As these currencies gain in popularity and value, more attention is being paid to how they are mined. Remember, early users didn’t buy or sell bitcoins. Instead, they mined them. Simply put, cryptocurrency mining is the verification of transactions on the blockchain ledger.

As transactions occur, “miners” verify each and every one to ensure they are accurate. These transactions happen constantly, and as they occur, they’re added to a block. Each block is made up of a definite number of transactions and a link to the previous block. Once a specific number of transactions is added to a block, that block is then added to the blockchain. But before it can be added to the blockchain, the miners solve complex math puzzles (with the help of powerful computers) to verify all the transactions and the order they occurred in, and then add the block to the blockchain.

As a reward, the miners receive their fee in that block’s coin, thus increasing the number of coins of that specific cryptocurrency in the world. Note that some coins, like Bitcoin, have a cap on the number of coins that can be issued.

Initial Coin Offerings

In 2016, a number of companies (mostly startups), began using cryptocurrencies as a way to fundraise. Most commonly, a company would create a coin or a token and when people buy or invest in the coin, the company raises money.

Many startups prefer this method of fundraising because they aren’t required to give away any equity in exchange for the funds. Investors, in turn, hope the newly created digital coins increase in value.

Clayton says, “I believe that initial coin offerings — whether they represent offerings of securities or not — can be effective ways for entrepreneurs and others to raise funding, including for innovative projects.”

However, in the same statement, Clayton warns that because the issuers do not think of these coins as securities, these ICOs may be regulated by the SEC. This places more responsibility on the purchasers to ask questions and fully understand what they’re buying.

How to Buy and Trade Cryptocurrencies

You can trade cryptocurrencies via an exchange, such as Coinbase,, and Coinsquare. These websites allow you to buy, sell or exchange cryptocurrencies for conventional currency (like dollars) or other digital currencies.

For example, Coinbase allows you to buy and sell Bitcoin, Bitcoin cash, Ethereum, Ethereum classic, and Litecoin, plus it gives users a digital wallet to store the coins. Once you have an account, you can buy and trade coins similarly to how you might trade stocks. Like with any security transaction, it’s important to evaluate any commissions or fees charged by the exchange.

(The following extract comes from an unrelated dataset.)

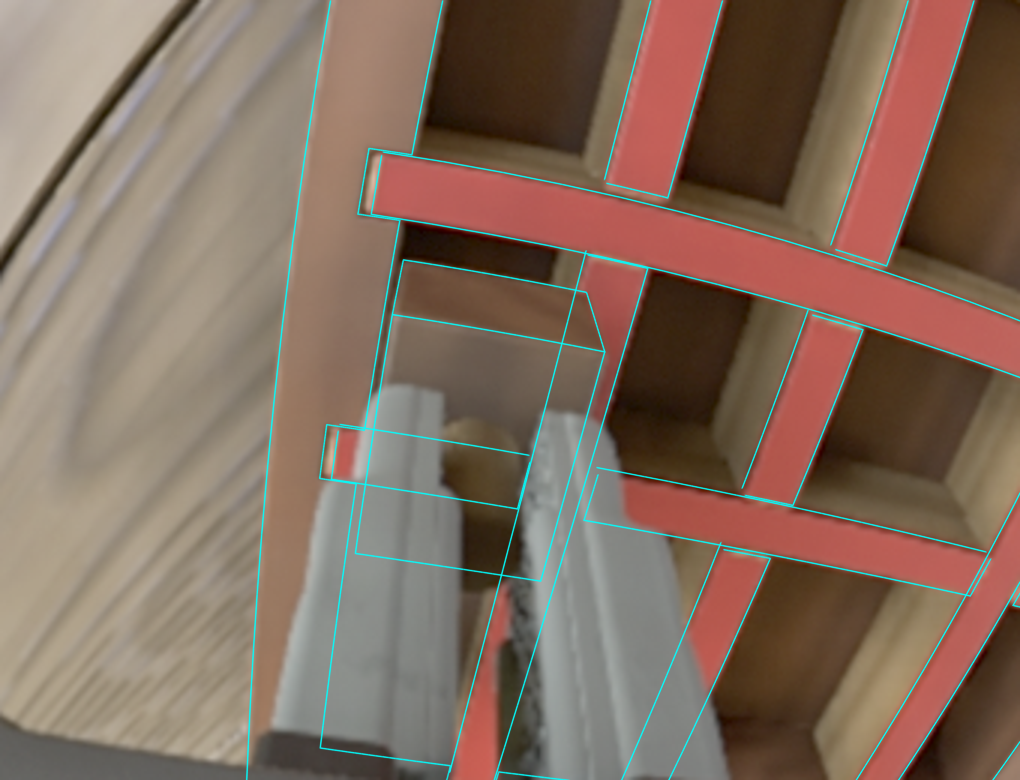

It’s important to note these exchanges are not regulated in the same way as other security exchanges, and some authorities, including the New York State’s Attorney, have raised questions about the risk posed to consumers who use them.

It’s also important to keep in mind that the number of vendors that accept bitcoins as payment is still limited. While some major websites do accept cryptocurrencies, as of 2018 a number of major retailers did not.

Perhaps because of this, a number of investors prefer to speculate on the price of Bitcoin without actually owning it. They do this via the futures market. Since the Commodities Futures Trading Commission said in late 2017 that it would allow traders to begin buying and selling Bitcoin futures, the cryptocurrency has become one of the most popular trades on the Chicago Board Options Exchange.

Volatility and Price Fluctuations

Bitcoin has experienced large price fluctuations in the past few years. For instance, on Dec. 17, 2016, one bitcoin was worth about $789. Exactly one year later, one bitcoin was worth more than $19,000 — near its peak. Six months later, on May 17, 2018, one bitcoin was worth about $8,059.

As more users and investors became excited about the possibilities inherent in a governmentless currency, supply surged. But since its peak in late 2017, Bitcoin’s value has been declining. Ultimately, no one can predict future values for any cryptocurrency, but understanding how Bitcoin works and its potential uses can help you asses its value. Cryptocurrencies are complex and can be highly volatile, so they may not be the best direct investment. Before making any investments or decisions about cryptocurrency, talk to your financial advisor.